If Usenet groups function on a deeper level, behavioral changes are directly and indirectly related to perceived membership, with the perceived value of information acting as a mediator. The combined direct and indirect relationships reflect the balance of group influence and more conscious evaluation of individual choices in deep communities. A departure from traditional community, without the extremes of deep community, would be evidenced by an indirect, mediated relationship through perceived information value. If perceived information value, but not perceived membership, directly relates to behavioral changes, Usenet groups serve information roles and do not primarily act as normative reference groups. The following sections focus on relationships among these variables.

Interaction, Observation, and Membership

Baym’s (1993) ethnography of community in computer-mediated communication focuses on the (rats) discussion group and its purposes: offering information on soap opera content; interpreting shows; using the common interest in shows to negotiate private issues in public space; and sustaining interpersonal relationships. Baym’s findings suggest that Usenet group discussions initially based on shared interests can lead to social and personal topics and form bases for enduring friendships and acquaintances (Okleshen, Grossbart, and Kennedy 1996; Rheingold 1993).



Usenet members vary in their contributions to discussions. When users act as posters, they contribute to the discussion; when acting as lurkers, users observe without participating. Regular posters give consistency and endurance to the group and lurkers can be drawn into the communal spirit that posters create (Baym 1993; Reid 1993; Rheingold 1993). McLaughlin et al. (1993) describe Usenet groups as fluid, because those who are primarily lurkers come and go without being noticed, but they fail to recognize core posters’ contributions to group continuity. In fact, as Baym (1993) states, "several hundred people write in rats each month, and as many as 41,000 may read it at least once each month" (p. 148). Regular posters also affect lurkers’ views. For example, Granitz and Ward’s (1996) study of the group indicates that a small number of posters affect lurkers’ opinions. This finding parallels reference group literature, which suggests that group influence is positively related to interaction frequency (Leigh and Gabel 1992). Yet, as noted below, in Usenet groups the relationship between interaction frequency and behavior is apt to be mediated by perceived membership.

Although few studies exist, it can be argued that posting and lurking may lead to a sense of membership in a Usenet group (Okleshen, Grossbart, and Kennedy 1996). Posting creates and reflects a sense of continuity and group cohesion because those who post use the medium to build relationships through personal comments, opinions, information, and expertise. Lurking, or observation without discussion, may also contribute to a sense of membership because consumers, when lurking, choose to log into to a specific Usenet group. More frequent posting and lurking are apt to reinforce these impressions and heighten users’ sense of membership.

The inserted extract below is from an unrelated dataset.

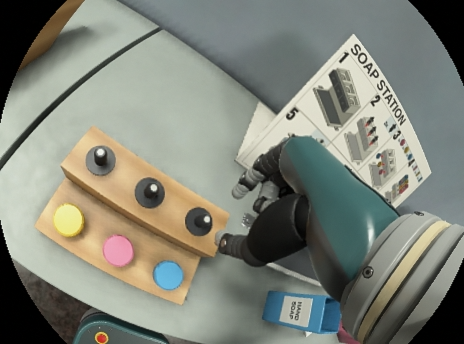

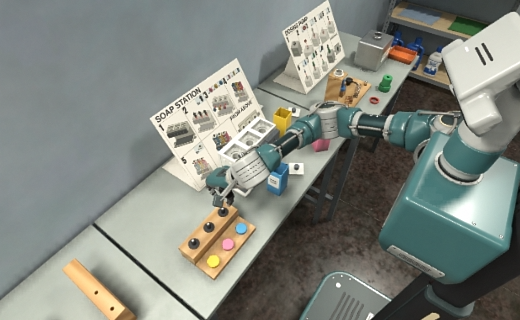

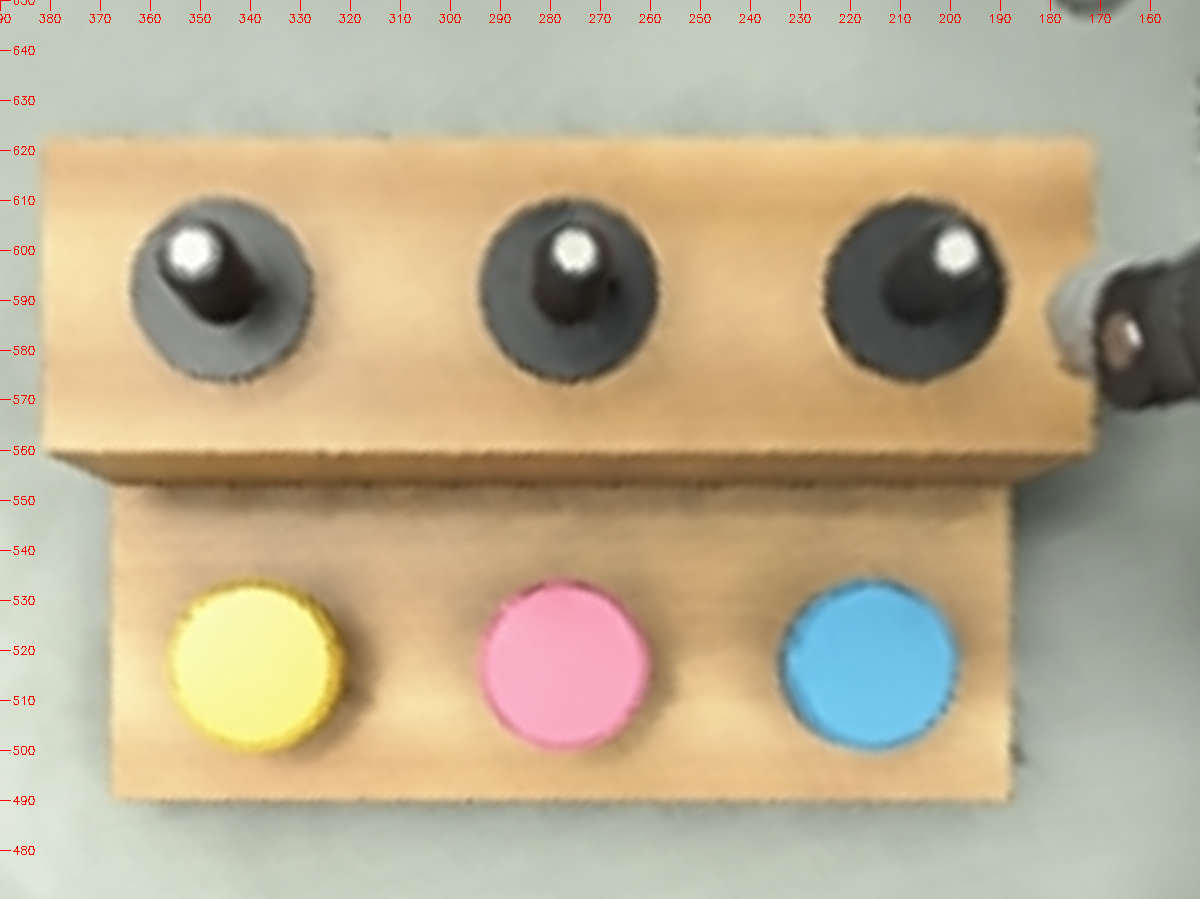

H1: Interaction frequency ispositively related to perceived membership.

H2: Observation frequency is positively related to perceived membership.

H2 appears logical and consistent with the idea that consumer use influences perceptions of the Internet. Alternatively, it may be argued that the rationale for H2 is weaker than that for H1. Observation reflects lurking without interacting and, thus, may resemble off-line situations in which out group members observe but do not interact with group members. Such observation may be motivated by a lack of involvement, curiosity, desire for information without social interaction, or identification with the group. These factors could undermine support for H2.

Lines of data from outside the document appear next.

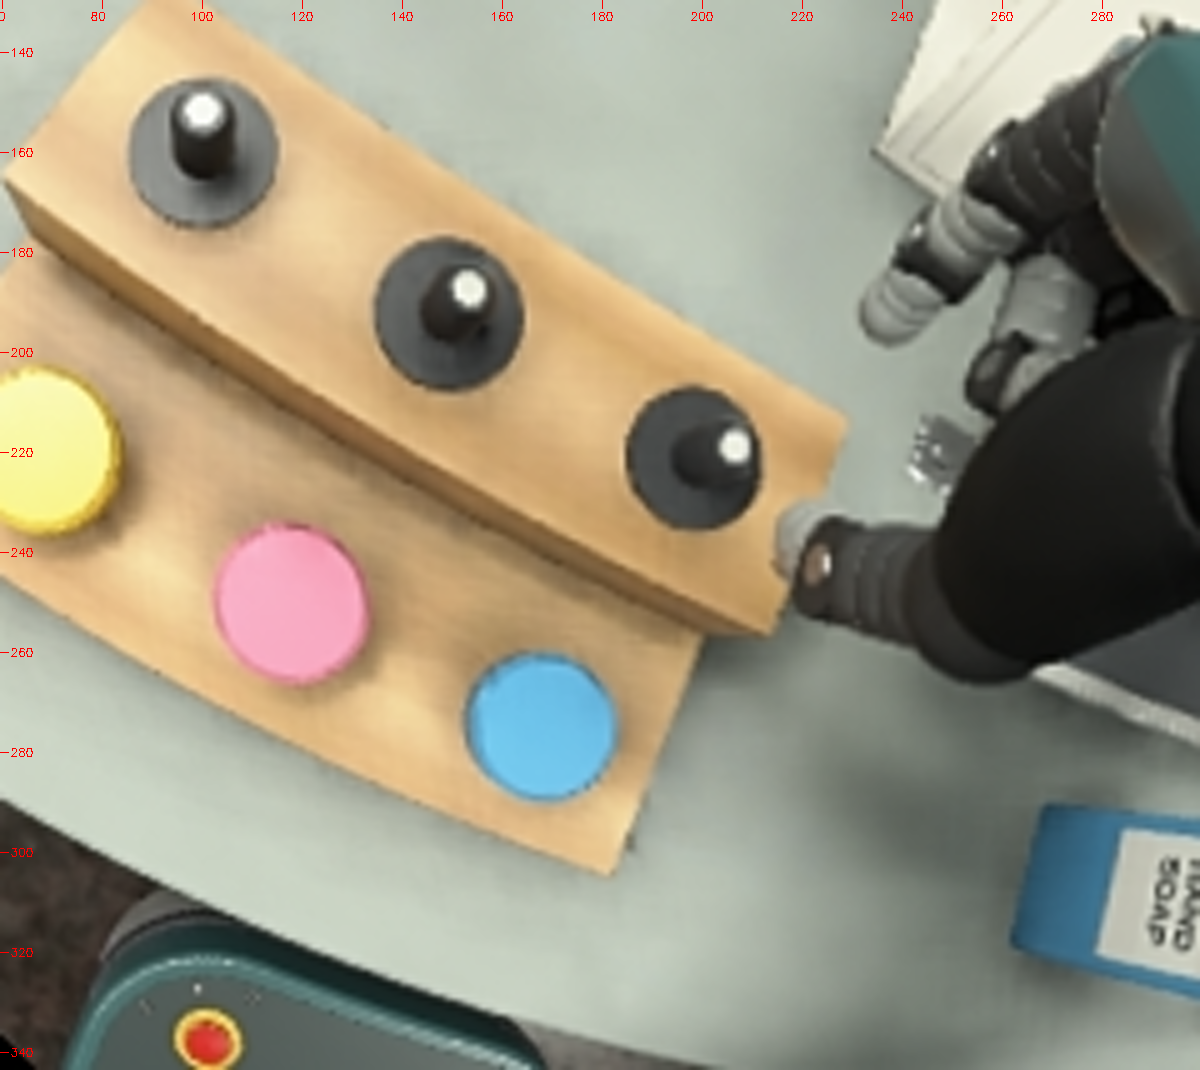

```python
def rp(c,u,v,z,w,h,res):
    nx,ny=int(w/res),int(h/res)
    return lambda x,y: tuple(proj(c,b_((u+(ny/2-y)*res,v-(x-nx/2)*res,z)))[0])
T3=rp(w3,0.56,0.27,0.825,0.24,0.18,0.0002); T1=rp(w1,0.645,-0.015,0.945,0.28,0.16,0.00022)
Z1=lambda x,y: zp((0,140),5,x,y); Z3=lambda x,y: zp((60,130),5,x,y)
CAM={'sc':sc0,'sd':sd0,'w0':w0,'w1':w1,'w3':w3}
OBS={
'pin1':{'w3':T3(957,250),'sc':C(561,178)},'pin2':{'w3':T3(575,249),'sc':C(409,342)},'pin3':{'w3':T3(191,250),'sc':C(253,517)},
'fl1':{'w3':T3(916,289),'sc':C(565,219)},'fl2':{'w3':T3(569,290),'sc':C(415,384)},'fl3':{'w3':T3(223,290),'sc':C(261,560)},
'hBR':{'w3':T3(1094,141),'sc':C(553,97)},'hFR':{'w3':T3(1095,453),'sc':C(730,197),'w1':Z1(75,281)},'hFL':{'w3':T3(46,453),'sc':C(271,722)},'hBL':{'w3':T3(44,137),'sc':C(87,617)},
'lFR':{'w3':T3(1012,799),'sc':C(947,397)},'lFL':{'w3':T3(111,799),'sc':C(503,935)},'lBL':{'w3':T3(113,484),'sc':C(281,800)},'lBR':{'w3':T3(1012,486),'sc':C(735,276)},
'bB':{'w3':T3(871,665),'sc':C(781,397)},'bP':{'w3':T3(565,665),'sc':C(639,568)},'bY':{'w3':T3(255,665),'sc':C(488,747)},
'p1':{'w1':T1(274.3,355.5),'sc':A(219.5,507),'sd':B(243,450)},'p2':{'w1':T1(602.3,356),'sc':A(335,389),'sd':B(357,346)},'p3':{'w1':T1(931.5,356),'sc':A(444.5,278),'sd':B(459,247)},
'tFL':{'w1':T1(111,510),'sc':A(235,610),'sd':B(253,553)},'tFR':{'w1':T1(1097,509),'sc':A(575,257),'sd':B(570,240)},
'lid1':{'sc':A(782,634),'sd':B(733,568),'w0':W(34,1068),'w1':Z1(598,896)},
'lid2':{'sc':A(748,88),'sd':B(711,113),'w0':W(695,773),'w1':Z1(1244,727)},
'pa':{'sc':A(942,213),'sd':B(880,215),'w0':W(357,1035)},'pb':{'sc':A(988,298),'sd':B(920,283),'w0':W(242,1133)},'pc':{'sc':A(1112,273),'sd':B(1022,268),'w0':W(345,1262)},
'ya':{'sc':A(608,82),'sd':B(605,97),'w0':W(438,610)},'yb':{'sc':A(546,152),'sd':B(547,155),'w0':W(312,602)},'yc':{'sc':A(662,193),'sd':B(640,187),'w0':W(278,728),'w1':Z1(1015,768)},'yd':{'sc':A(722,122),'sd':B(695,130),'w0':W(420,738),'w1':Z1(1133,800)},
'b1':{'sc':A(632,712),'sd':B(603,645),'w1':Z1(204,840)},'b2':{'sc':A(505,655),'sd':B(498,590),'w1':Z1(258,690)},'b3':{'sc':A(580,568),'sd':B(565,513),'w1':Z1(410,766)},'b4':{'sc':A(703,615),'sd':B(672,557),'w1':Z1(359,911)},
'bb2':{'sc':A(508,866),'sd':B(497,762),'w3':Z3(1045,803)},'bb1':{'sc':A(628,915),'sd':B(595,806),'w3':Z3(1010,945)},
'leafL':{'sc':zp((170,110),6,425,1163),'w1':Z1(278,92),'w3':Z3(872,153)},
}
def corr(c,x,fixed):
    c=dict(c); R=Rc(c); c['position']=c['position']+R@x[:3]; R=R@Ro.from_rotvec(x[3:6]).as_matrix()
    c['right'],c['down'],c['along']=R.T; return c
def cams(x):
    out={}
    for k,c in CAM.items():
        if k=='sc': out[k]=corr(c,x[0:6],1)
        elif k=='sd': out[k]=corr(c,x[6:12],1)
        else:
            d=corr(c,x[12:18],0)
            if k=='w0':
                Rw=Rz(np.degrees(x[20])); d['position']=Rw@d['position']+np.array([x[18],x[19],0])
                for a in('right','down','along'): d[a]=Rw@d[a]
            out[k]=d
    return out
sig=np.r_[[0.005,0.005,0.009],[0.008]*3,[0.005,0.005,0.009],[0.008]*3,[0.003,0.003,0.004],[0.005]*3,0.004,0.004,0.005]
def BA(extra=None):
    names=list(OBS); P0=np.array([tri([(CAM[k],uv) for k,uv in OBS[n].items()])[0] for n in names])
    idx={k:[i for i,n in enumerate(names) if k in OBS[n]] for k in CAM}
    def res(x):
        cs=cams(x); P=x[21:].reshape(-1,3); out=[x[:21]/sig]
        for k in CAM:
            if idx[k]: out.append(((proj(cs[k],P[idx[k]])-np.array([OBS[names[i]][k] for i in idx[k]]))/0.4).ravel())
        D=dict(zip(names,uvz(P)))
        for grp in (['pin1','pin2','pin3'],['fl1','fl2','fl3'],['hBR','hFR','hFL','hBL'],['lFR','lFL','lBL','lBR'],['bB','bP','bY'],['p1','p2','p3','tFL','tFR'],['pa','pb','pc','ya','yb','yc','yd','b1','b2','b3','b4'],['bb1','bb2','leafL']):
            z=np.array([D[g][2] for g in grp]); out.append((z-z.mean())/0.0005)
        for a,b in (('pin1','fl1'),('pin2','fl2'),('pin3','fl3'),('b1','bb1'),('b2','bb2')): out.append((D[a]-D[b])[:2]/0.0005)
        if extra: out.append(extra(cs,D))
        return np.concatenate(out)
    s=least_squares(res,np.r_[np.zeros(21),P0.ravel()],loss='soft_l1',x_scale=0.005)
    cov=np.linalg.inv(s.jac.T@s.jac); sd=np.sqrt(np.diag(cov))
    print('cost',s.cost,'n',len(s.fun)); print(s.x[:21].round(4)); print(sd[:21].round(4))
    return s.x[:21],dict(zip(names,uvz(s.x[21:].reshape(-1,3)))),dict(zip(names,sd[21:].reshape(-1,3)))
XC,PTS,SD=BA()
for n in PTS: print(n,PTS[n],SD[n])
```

Perceived Membership, Perceived Information Value, and Behavioral Changes

Because Usenet groups focus on a specific topic, users generally log-in to gain information and/or discuss subjects related to the topic. These groups may have social value, but this function is secondary to offering information (Okleshen, Grossbart, Kennedy 1996). Thus, to the extent that Usenet groups are influential, their primary role, like that of many reference groups, is to provide information (Assael 1995; Burnkrant and Cousineau 1975; Kaplan and Miller 1987; Park and Lessig 1977; Ward and Reingen 1990). This contention is consistent with Baym (1993) and Maignan’s (1996) reports that users view the Internet as an information source and Granitz and Ward’s (1996) argument that Usenet groups create the potential for computer-mediated word-of-mouth dissemination. A consumer’s evaluation of such information is apt to depend on his/her sense of membership. The stronger a consumer’s perceived membership, the more likely he/she will value Usenet group information. The perceived value of information is a reflection of the distinctiveness and importance of group membership (Leigh and Gabel 1992), which suggests that a consumer is apt to place more value on information from the group if he/she feels a greater sense of group membership.

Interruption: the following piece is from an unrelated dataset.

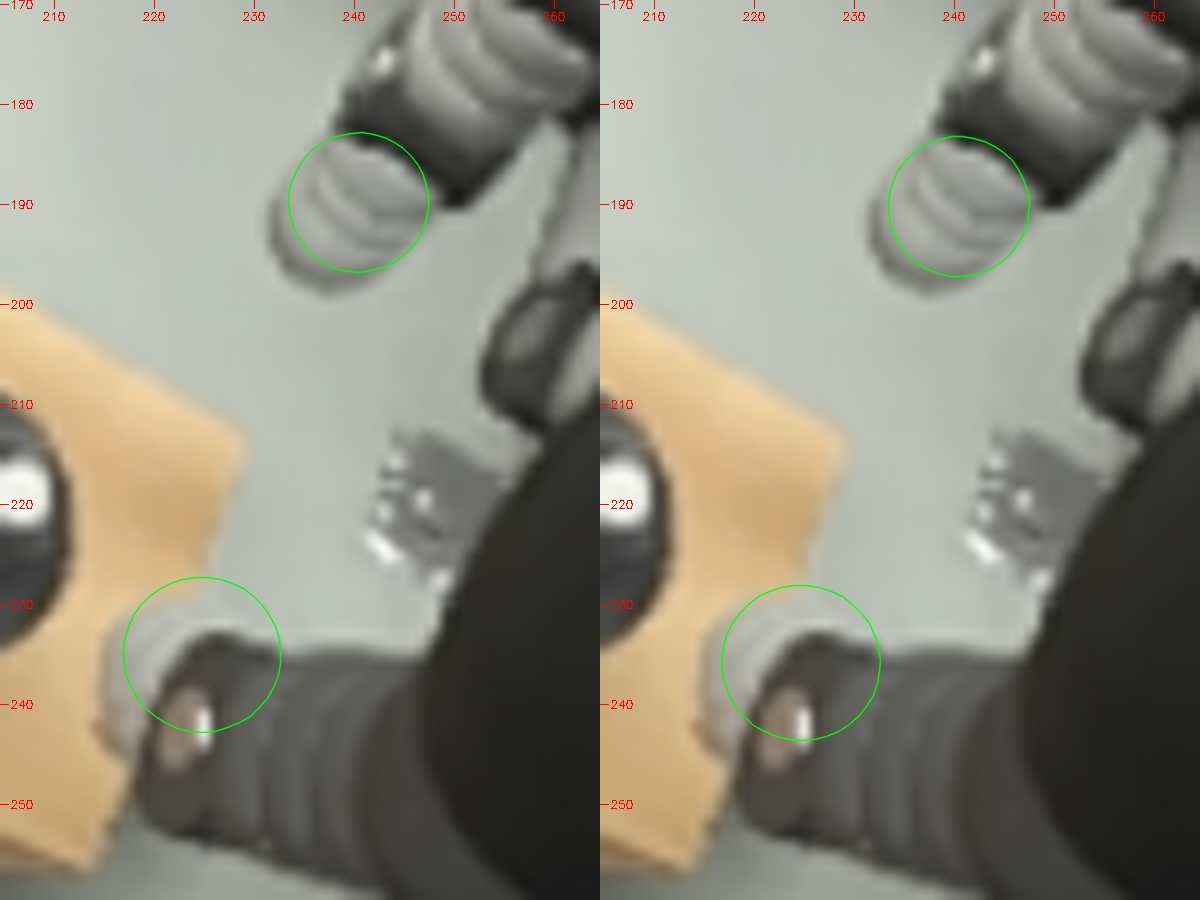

H3: Perceived membership is positively related to the perceived value of information from the group.

Usenet groups may influence behavior because they serve informational, value expressive, and utilitarian functions by giving marketplace knowledge, enhancing images users project to others, and distributing perceived rewards. Granitz and Ward’s (1996) Usenet coffee group study indicates that purchases are influenced by discussions on recommendations, product use, aspects of consumption (why coffee prices increase), and related products (why inexpensive coffee grinders do not work). Their research provides insights, but its limited focus on one group for two bi-weekly periods may have made it difficult to detect other behavioral changes, including how consumers search for information, where and how they buy, and how they go about buying. If consumers view themselves as members, Usenet groups are more apt to influence these behaviors.

H4: Perceived membership is positively related to behavioral changes.

Although Granitz and Ward report that a Usenet group may affect purchases, the relationship between perceived membership and behavioral changes may also be due to an indirect path through information value. The more consumers value group information, the more likely they are to act on it. This idea is consistent suggestions that consumer groups function as information suppliers more than norm enforcers (Asseal 1995; Burnkrant and Cousineau 1975; Kaplan and Miller 1987; Park and Lessig 1977; Ward and Reingen 1990). Thus, if consumers view information as more valuable, accurate, and reliable, it is more apt to affect their behaviors.

H5: Perceived information value is positively related to behavioral changes.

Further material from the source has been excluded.